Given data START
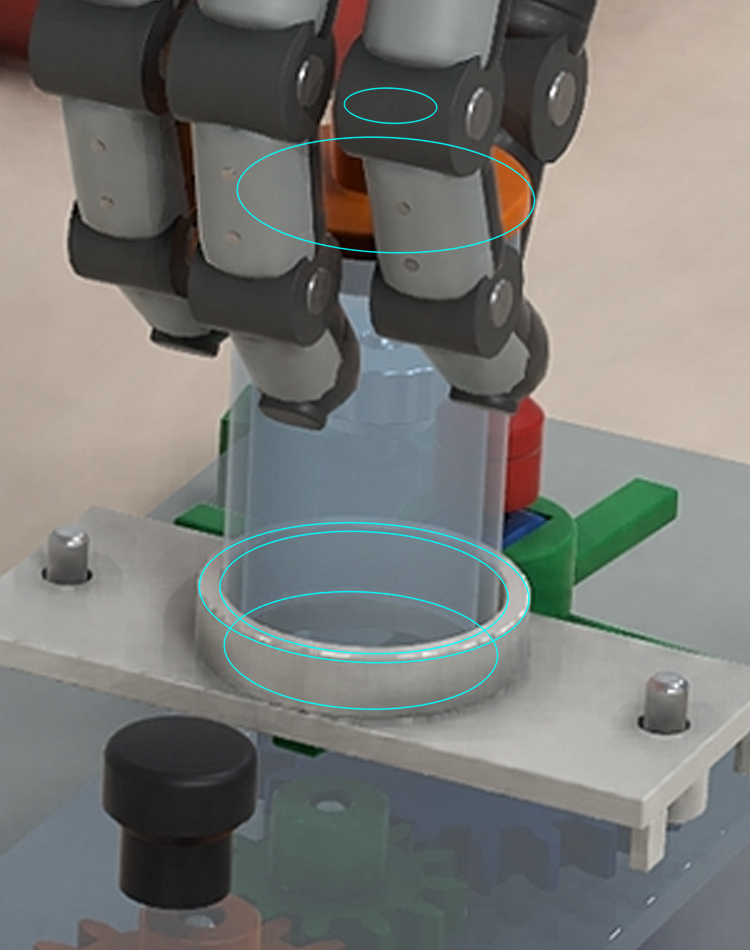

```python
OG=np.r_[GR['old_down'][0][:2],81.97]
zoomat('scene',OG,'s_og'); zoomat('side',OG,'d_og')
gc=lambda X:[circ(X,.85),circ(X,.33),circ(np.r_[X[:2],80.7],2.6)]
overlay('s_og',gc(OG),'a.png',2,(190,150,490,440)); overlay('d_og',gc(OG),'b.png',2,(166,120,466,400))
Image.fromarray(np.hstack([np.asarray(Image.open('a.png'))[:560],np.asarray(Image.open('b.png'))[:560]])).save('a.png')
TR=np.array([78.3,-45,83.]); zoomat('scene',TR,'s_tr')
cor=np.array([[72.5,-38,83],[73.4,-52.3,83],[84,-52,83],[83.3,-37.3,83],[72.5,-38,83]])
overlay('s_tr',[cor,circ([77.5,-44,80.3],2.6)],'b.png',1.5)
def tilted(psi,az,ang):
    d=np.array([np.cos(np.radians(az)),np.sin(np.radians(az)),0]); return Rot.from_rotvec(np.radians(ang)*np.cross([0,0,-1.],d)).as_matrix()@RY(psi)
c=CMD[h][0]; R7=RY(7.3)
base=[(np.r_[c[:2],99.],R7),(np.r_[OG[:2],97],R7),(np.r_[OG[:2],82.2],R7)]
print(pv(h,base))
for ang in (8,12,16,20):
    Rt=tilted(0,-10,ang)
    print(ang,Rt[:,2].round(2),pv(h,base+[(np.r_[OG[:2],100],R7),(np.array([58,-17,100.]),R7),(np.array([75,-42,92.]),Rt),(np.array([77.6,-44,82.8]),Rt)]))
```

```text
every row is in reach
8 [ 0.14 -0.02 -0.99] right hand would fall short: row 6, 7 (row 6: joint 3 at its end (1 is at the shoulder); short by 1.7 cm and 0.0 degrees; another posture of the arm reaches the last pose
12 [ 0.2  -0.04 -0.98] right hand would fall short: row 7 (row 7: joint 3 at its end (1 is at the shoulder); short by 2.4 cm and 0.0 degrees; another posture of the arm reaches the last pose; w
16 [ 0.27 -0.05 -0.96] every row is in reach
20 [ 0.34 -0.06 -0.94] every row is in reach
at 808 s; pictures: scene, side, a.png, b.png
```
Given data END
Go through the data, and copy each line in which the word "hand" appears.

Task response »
8 [ 0.14 -0.02 -0.99] right hand would fall short: row 6, 7 (row 6: joint 3 at its end (1 is at the shoulder); short by 1.7 cm and 0.0 degrees; another posture of the arm reaches the last pose
12 [ 0.2  -0.04 -0.98] right hand would fall short: row 7 (row 7: joint 3 at its end (1 is at the shoulder); short by 2.4 cm and 0.0 degrees; another posture of the arm reaches the last pose; w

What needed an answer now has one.